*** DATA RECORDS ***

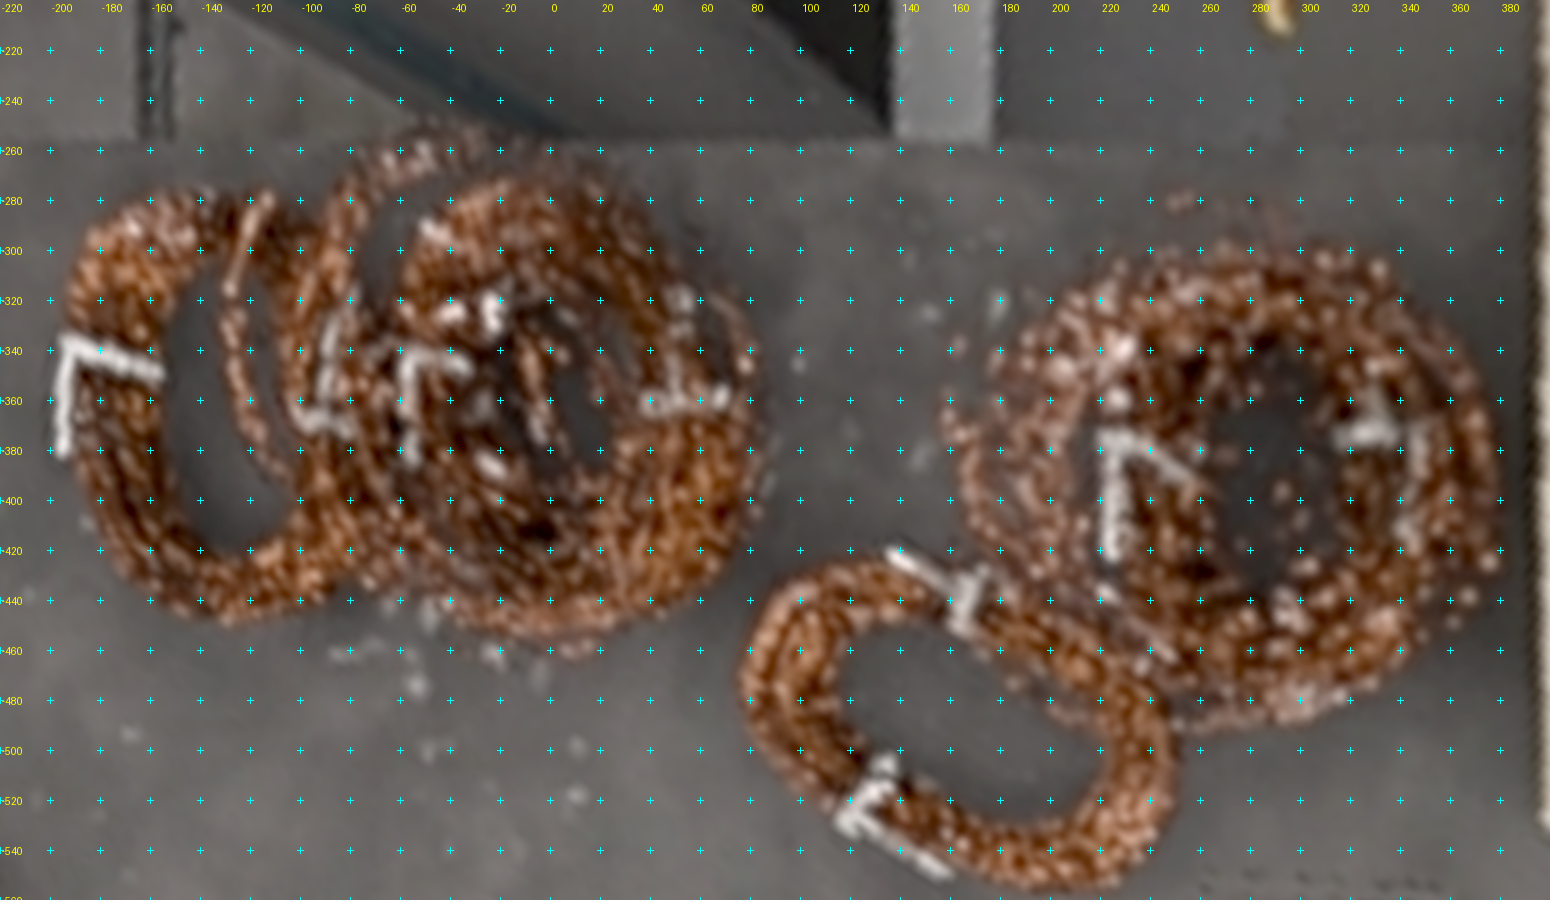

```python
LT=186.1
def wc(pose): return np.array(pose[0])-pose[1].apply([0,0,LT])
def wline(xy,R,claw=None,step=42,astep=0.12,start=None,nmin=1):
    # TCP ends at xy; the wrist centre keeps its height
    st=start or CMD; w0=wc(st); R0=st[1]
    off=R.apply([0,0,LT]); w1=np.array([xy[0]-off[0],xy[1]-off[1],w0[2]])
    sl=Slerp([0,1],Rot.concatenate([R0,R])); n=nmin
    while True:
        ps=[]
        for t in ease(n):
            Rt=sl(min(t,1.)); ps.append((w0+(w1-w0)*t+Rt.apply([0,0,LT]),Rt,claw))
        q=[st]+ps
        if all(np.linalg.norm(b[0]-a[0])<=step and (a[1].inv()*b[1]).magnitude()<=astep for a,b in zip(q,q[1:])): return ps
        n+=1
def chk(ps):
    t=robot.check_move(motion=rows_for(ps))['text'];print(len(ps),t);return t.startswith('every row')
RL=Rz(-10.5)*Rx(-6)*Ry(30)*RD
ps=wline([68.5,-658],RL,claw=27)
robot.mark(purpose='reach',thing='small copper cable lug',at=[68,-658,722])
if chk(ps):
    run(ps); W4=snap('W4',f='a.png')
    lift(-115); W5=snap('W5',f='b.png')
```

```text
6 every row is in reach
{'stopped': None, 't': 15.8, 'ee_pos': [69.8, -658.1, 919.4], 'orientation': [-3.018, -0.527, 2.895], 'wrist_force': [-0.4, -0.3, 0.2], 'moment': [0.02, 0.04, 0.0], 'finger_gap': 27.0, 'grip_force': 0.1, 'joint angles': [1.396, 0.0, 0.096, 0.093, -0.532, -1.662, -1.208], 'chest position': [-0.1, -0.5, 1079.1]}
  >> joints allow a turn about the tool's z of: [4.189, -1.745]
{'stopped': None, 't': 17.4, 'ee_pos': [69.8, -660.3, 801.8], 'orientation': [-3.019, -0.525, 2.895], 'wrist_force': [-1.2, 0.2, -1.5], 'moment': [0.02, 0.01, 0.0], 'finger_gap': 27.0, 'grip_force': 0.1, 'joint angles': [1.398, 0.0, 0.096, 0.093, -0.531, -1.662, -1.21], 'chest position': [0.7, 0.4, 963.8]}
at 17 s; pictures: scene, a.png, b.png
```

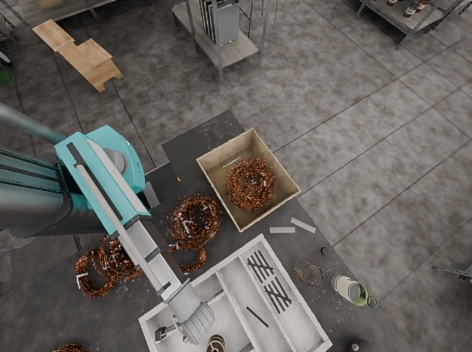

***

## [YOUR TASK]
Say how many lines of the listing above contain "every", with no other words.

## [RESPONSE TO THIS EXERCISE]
2